Lung cancer is a major research priority for the Department of Veterans Affairs. In the United States and among our veteran population lung cancer remains the leading cause of cancer death. Despite the existing therapeutic efforts, the long term survival for lung cancer patients remains low, thus new therapeutic strategies are needed. In the proposed study we will evaluate an immune based therapy for lung cancer utilizing an orthotopic murine tumor model. We will determine the immune and innate effectors required in the generation of secondary lymphoid chemokine gene modified stromal cells (CCL21-SC) mediated antitumor activity and the role of regulatory T cells (Treg) and myeloid derived suppressor cells (MDSC) on the efficacy of CCL21-SC therapy. Our overall hypothesis is that CCL21-SC therapy will modulate antitumor responses in lung cancer. Hypothesis 1: Depleting CXCR3 and CCR7 receptor expressing effector cells [immune (CD4 T and CD8 T) and innate (NK and NKT)] will reduce CCL21-SC mediated antitumor activity.

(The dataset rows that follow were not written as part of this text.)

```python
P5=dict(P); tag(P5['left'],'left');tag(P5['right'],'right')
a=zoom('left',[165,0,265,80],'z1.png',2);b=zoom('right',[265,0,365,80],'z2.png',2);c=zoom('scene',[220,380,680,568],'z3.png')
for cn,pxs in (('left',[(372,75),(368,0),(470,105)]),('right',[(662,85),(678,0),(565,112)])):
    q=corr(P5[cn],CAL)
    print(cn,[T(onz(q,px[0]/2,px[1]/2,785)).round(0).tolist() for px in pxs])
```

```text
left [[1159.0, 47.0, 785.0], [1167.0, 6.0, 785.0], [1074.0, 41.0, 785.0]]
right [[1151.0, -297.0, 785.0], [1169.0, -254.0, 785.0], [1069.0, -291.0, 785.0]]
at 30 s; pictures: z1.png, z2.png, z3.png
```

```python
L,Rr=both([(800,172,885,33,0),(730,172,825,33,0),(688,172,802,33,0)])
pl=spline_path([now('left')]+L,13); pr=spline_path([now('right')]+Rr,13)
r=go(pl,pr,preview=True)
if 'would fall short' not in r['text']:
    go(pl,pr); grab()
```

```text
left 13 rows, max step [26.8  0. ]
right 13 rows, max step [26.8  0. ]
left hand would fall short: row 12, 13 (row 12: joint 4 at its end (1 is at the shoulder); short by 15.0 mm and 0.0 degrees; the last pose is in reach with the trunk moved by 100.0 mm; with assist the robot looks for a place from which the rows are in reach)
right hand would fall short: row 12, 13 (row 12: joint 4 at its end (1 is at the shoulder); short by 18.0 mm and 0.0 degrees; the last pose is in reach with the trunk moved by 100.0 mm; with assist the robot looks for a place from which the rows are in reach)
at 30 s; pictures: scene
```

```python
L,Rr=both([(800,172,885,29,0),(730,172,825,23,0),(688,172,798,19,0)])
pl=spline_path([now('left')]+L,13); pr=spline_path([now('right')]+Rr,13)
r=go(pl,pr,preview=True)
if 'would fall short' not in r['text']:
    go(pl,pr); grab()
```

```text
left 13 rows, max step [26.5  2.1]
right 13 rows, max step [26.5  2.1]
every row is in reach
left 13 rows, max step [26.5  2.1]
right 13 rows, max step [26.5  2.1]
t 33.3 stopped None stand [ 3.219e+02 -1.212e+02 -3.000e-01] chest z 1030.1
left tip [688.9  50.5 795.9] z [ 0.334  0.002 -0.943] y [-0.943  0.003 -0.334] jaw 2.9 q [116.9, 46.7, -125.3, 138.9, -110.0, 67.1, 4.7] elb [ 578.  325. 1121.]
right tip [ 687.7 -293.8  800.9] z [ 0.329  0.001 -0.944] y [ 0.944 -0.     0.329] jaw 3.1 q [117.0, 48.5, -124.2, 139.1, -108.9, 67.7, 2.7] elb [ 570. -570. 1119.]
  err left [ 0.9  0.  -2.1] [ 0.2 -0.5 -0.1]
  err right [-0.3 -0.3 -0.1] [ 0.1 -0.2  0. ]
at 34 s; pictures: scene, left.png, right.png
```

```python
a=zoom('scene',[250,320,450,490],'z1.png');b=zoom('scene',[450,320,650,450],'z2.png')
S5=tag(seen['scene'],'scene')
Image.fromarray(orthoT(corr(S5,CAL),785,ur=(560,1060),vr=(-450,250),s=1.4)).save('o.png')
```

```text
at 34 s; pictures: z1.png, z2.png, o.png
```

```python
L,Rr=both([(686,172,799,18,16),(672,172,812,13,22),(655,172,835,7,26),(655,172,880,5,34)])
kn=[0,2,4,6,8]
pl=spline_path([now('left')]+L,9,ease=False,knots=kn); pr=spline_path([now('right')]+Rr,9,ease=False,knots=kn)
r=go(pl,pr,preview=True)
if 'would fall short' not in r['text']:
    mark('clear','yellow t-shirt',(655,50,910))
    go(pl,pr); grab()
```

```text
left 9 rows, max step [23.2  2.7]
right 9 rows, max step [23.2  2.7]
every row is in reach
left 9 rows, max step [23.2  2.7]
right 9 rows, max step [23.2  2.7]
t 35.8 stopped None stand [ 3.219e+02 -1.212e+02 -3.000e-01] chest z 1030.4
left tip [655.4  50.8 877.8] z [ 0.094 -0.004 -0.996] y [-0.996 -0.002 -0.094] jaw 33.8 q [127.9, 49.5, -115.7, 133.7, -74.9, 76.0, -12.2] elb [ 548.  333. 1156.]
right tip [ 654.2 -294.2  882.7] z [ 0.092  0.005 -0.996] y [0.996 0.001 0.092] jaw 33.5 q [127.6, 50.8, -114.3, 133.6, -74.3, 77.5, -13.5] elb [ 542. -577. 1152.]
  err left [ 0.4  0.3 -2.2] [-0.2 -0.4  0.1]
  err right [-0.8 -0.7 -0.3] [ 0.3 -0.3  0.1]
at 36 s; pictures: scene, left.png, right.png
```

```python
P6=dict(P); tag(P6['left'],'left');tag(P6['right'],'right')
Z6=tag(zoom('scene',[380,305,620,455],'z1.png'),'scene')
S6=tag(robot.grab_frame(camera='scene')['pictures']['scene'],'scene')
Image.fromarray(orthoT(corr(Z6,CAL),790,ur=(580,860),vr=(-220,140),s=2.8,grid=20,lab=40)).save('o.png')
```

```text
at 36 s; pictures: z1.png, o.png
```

Hypothesis 2: Decreasing Treg and/or MDSC activity will improve the efficacy of CCL21-SC therapy.
Specific Aims : Generation of antitumor effectors is a critical factor for successful immune based therapies.
In aim 1, we will define the cellular requirements for the generation of CCL21-SC mediated antitumor responses in vivo by individually neutralizing CXCR3, CCR7, CD4, CD8, and NK cells with antibodies. The role of NKT cells will be defined utilizing the NKT deficient CD1d -/- mouse. The effect of specific effector cell neutralization on CCL21-SC therapy will be monitored by quantifying changes in: tumor burden, survival, the frequencies and functional activities of immune (CD4 T and CD8 T) and innate effector cells (NK and NKT). An understanding of the requisite effectors in the generation of CCL21-SC mediated antitumor responses will enable us to monitor similar cellular biomarkers in a lung cancer clinical trial of this therapy. Our preliminary findings indicate that the CCL21-SC therapy is very effective against tumor development in the subcutaneous (5-day) and orthotopic (7-day) Lewis Lung (3LL) tumor models. However, when therapy is initiated at a later stage of tumor development (subcutaneous 10-day or orthotopic 21-day), the efficacy of therapy is attenuated. The tumor uses strategies to counteract the immune responses that seek to destroy it. Tumor immune suppression can occur through the induction and recruitment of Treg and MDSC that block activation of immune and innate effectors. Whereas the frequency of Treg and MDSC is low in early stage tumor, they increase in later stage tumors. Thus, it is possible that Treg and/or MDSC are attenuating CCL21-SC therapy by reducing the activation and expansion of T lymphocytes and innate effector cells.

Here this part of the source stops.